Press Release

DBRS Comments on M&T Bank Corp.’s 4Q12 Results; Ratings Unchanged – Senior at A (low), Stable Trend

Banking Organizations
January 17, 2013

DBRS, Inc. (DBRS) has today commented that its ratings for M&T Bank Corporation (M&T or the Company), including its A (low) Issuer & Senior Debt rating, are unchanged following the release of the Company’s 4Q12 results. The trend on all ratings is Stable. M&T reported net income available to common shareholders of $276.6 million for 4Q12, up from $273.9 million for 3Q12. On a QoQ basis, higher earnings benefited from higher mortgage banking revenues and loan growth. Specifically, higher QoQ earnings were driven by a 1.1% increase in total revenues, partially offset by a 1.6% increase in non-interest expense and a 6.5% increase in provisions for loan losses.

Importantly M&T continues to reflect solid balance sheet fundamentals. The Company’s loan portfolio has grown for five consecutive quarters, including 3.9% growth during 4Q12. Meanwhile, asset quality remains sound.

Benefiting from the low interest rate environment, the company reported a significant $9.7 million, or 9.1%, linked-quarter increase in mortgage banking revenues, which drove the Company’s solid 1.7% increase in non-interest income. Higher non-interest income also reflected increased levels of trading account/foreign exchange gains (up $1.9 million), trust income (up $1.2 million) and brokerage services income (up $758,000). On an operating basis, excluding securities gains/losses, and other-than-temporary-impairment (OTTI) charges of $14.5 million in 4Q12 and $5.7 million in 3Q12, M&T’s fee income increased by a high 3.7% sequentially.

Meanwhile, spread income increased by 0.7% on a linked-quarter basis, due to a 1.4% increase in average earnings assets, somewhat offset by a 3 bps narrowing of net interest margin (NIM) to a still solid 3.74%. Higher average earning assets reflected a $1.5 billion, or 2.4%, increase in average loans. Positively, loan growth was fairly broad-based, led by higher levels of residential mortgages (up $790 million), commercial & industrial loans (up $491 million) and commercial real estate loans (up $338 million). DBRS notes that M&T’s loan growth continues to benefit from a large competitor’s divestiture in western New York. Meanwhile, the narrower NIM was primarily driven by lower loan yields.

During 4Q12, expenses were well managed, and increased a moderate 1.6%. The increase in QoQ expenses mostly reflected a branch operating loss related to a customer who misappropriated funds.

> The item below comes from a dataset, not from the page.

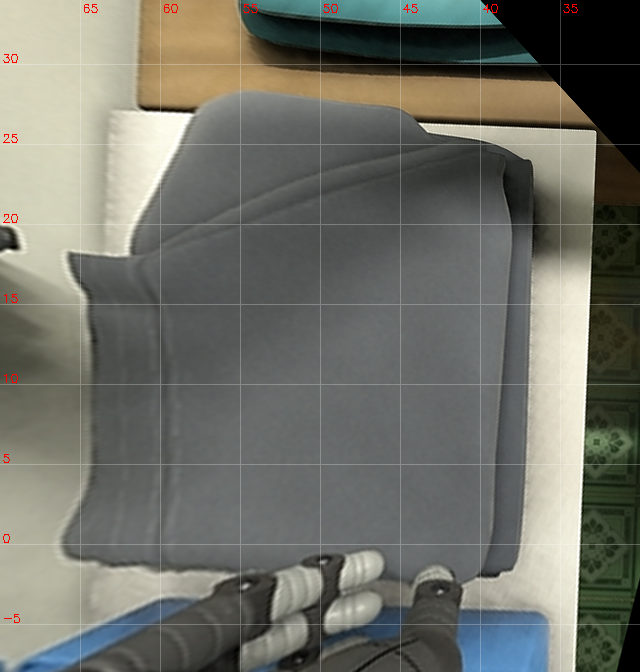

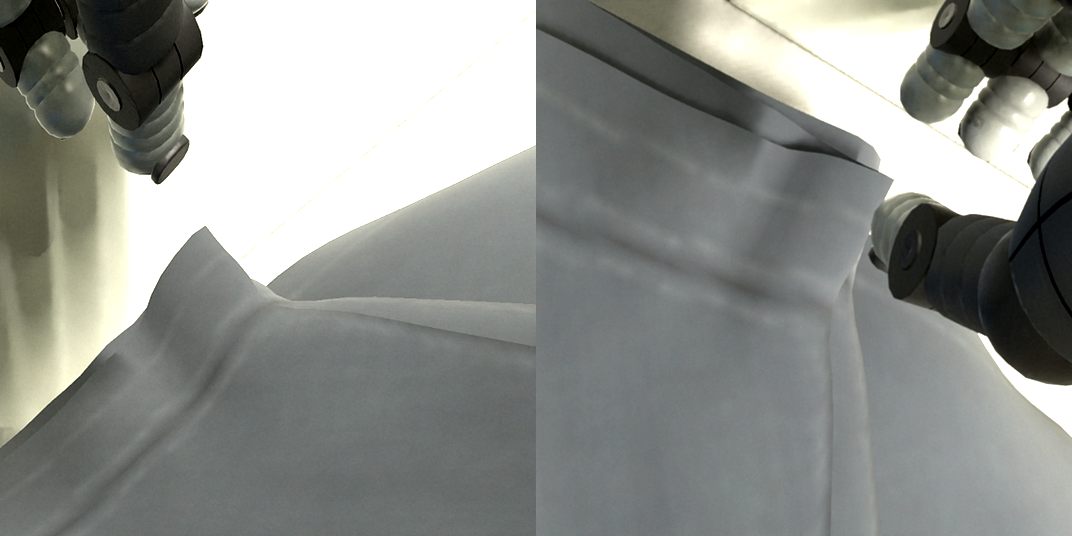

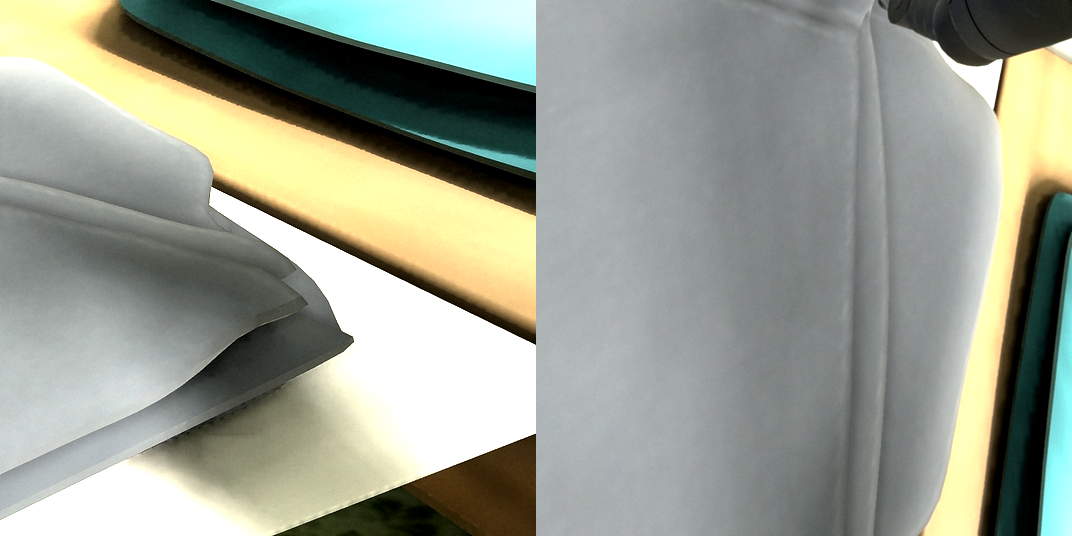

Higher expenses also reflected a $2.1 million, or 25.9% increase, in the cost of printing/postage supplies and a $1.3 million, or 0.4% increase, in salaries & employees benefits. DBRS anticipates that future expenses will remain well managed.

Despite the difficult operating environment, M&T’s asset quality remains sound. Specifically, at December 31, 2012, nonaccrual loans represented a manageable 1.52% of net loans, up from 1.44% at September 30, 2012. The increase in nonaccrual loans was mostly attributable to the addition of $64 million of loans with a single borrower. Importantly, these loans are fully secured by residential real estate. Moreover, the Company determined that no specific reserve was warranted. Meanwhile, 4Q12 net charge-offs represented a low 0.27% of average loans, up modestly from 0.26% for 3Q12. Finally, DBRS notes that M&T’s allowance for credit losses remains adequate at 1.39% of total loans.

The Company’s solid funding profile is underpinned by a low cost core deposit base which mostly funds its loans. Rounding out its liquidity profile, M&T has a moderately sized securities portfolio and ample access to the FHLB and the Federal Reserve, should additional funding be necessary.

Reflecting M&T’s fairly conservative risk profile, the Company has historically operated with a moderately sized capital position. During 4Q12, M&T’s capital profile improved, as its tangible common equity ratio increased to 7.20% at December 31, 2012, up from 7.04% at September 30, 2012 and its estimated Tier 1 common ratio increased to 7.57%, up from 7.47%, respectively.

Notes:
All figures are in U.S. dollars unless otherwise noted.

[Amended on May the 23rd, 2014 to remove unnecessary disclosures.]